Kapıkule'de kocaman bir göç dalgasıyla karşı karşıya kalırdık sanırım. 

Türkiye, son 20 yılda, sadece bu yıllarda ortaya çıkan engelleri aşmakla kalmadı aynı zamanda CHP'li tek parti döneminden başlayarak 2000'li yıllara kadar sirayet eden 80 yıllık devasa ekonomik ve sosyal yaralarına da neşter vurdu, cerahatini akıttı, temizledi.

40 yıllık PKK belasının, 60 yıllık FETÖ urunun, CHP'nin askeri ve sivil bürokrasiyi bir çıban gibi saran vesayet uzantılarının köküne kibrit suyu dökmekle kalmadı sadece...

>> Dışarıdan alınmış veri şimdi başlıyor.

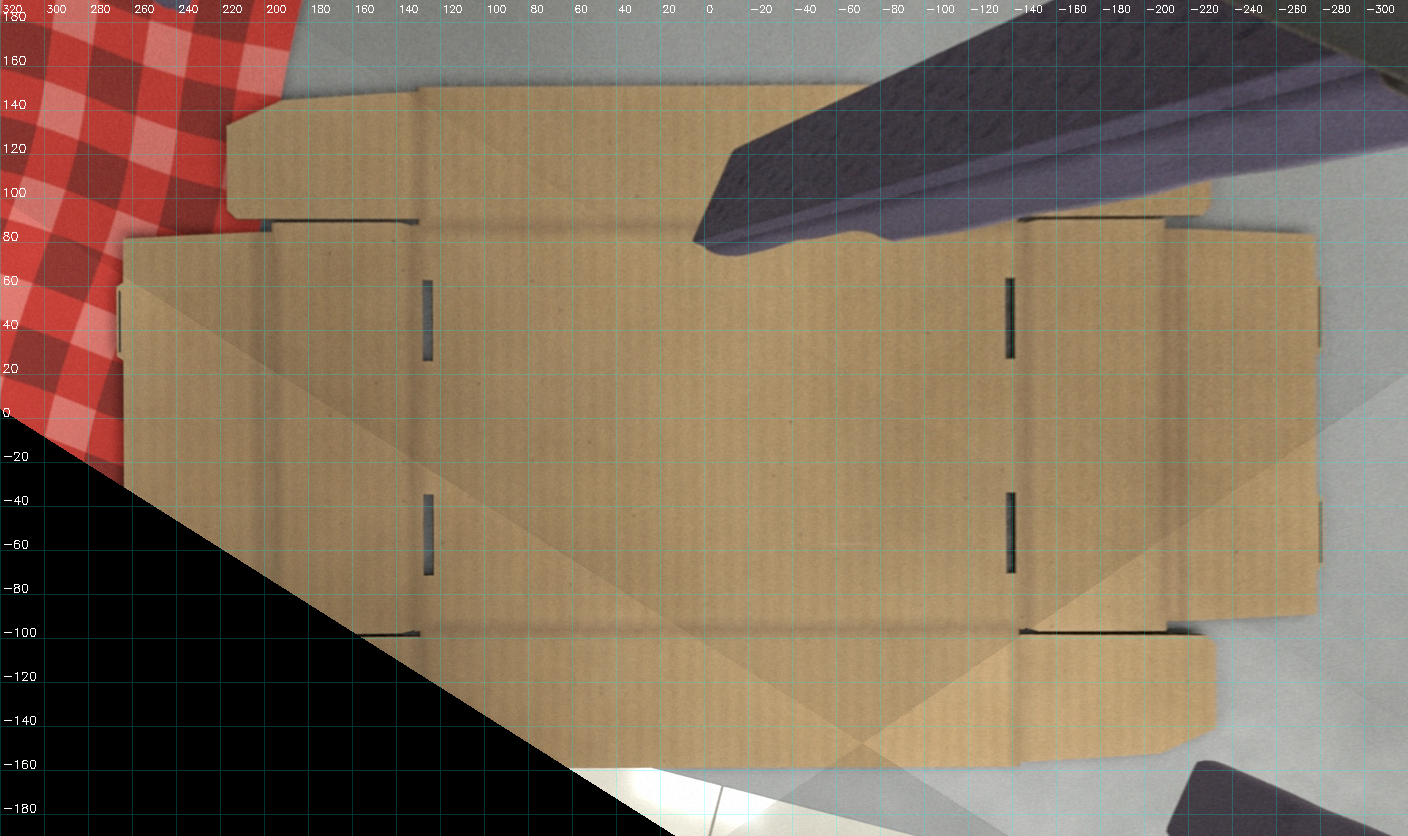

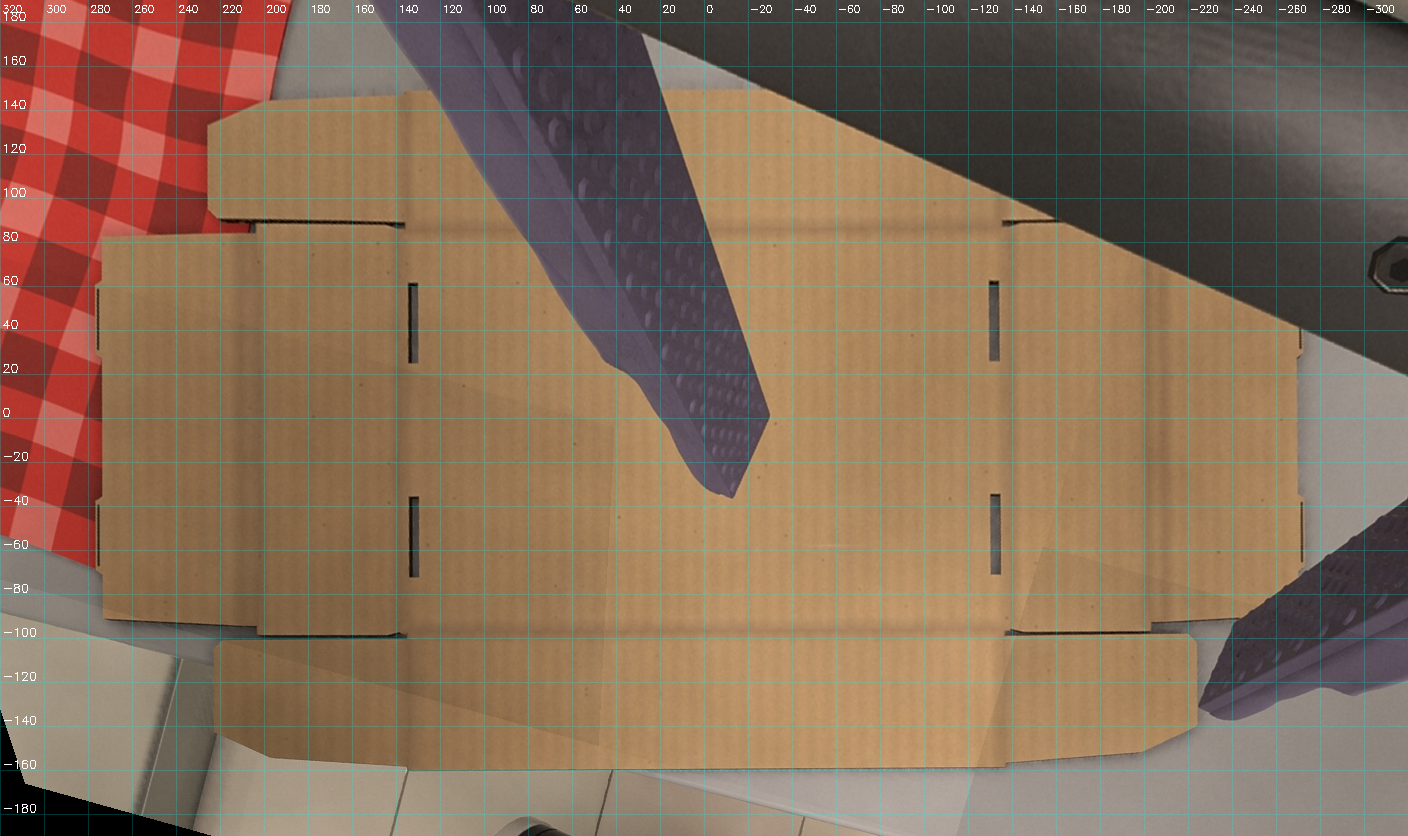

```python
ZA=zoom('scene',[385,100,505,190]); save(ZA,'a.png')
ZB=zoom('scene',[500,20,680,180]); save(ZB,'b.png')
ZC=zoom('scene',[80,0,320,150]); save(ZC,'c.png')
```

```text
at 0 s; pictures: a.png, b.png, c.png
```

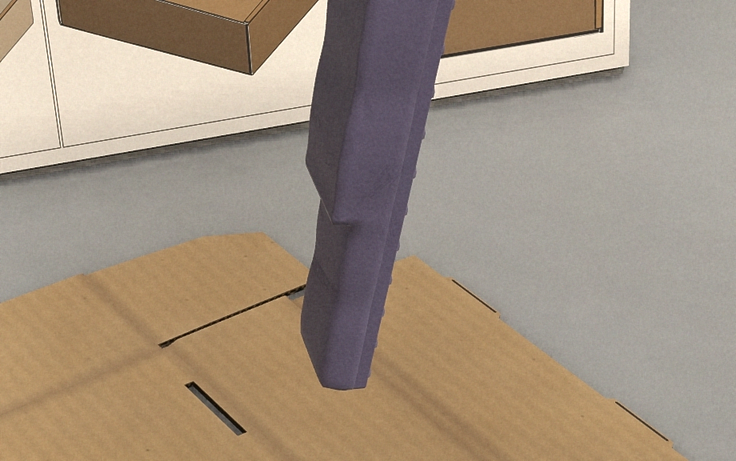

Ekonomiyi, kültür, sanat ve sosyal hayatı çepeçevre kuşatan; milletin olanı milletle paylaşmamak için yalanla, dolanla, algı operasyonlarıyla gücünü muhafaza etmeye çalışan 3-5 bin ailenin hükümranlıklarına da son verdi Türkiye...

Ve Cumhurbaşkanı Recep Tayyip Erdoğan'ın âdeta kellesini koltuğunun altına koyup verdiği bu canhıraş mücadele esnasında; dimdik, vakur, dirayetli ve gücüne de güç katarak yerel maratonun bitiş çizgisine ulaştı.

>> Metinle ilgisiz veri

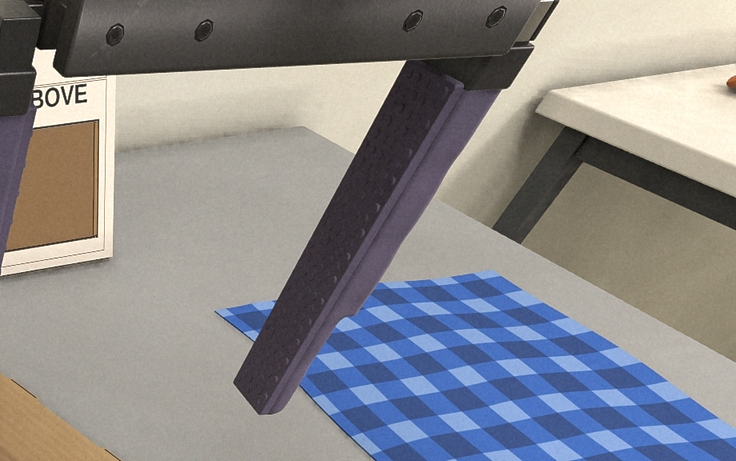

Şimdi önümüzde yeni bir maraton var. 

20 yıl boyunca içeride verdiğimiz mücadeleye rağmen gözümüzü diktiğimiz, hazırlanmayı ihmal etmediğimiz, kimi zaman iki parkurda eş zamanlı koşarak ‘yarışta biz de varız’ dediğimiz küresel bir maraton.

2023'te, milletin podyumuna çıkıp, geride kalan ve açık ara önde tamamladığı yarışın madalyasını boynuna takar takmaz, işte bu asıl büyük maraton başlayacak.   

Çocuklarımız, evlatlarımız çok nasipli...

Artık 2023'ten itibaren Türkiye'nin sırtından çeken, durdurmaya ve tökezletmeye çalışanlar, en zor parkurda dahi kendini kanıtlamış bir ülke için sadece sinek vızıltısı olacaklar.

Nasipliler, hem içeride hem dışarıda gerçek gücünü, dinamizmini gösterme fırsatı yakalayacak bir Türkiye'de yaşayacaklar.

Tüm engellere rağmen hepsi yeni baştan inşa edilen okullarından hastanelerine, köprülerinden havalimanlarına, Kızılelma’sı, Millî Muharip Uçak’ı, Siper’i, Tayfun’u, Atak’ı, uçak gemisiyle, en modern silah ve mühimmat sistemleriyle donatılmış kara, deniz ve hava gücüne, nükleer enerjisinden Türkiye'nin 2023 bütçesinin 10 katı büyüklüğündeki doğal gaz rezervlerine, birbiri ardına açılan petrol kuyularına ve en önemlisi millî bilinçle kuşanmış TEKNOFEST kuşağına kadar; altyapısını tamamlamış bir ülkenin yokuş aşağı koşusuna şahit olup eşlik edecekler.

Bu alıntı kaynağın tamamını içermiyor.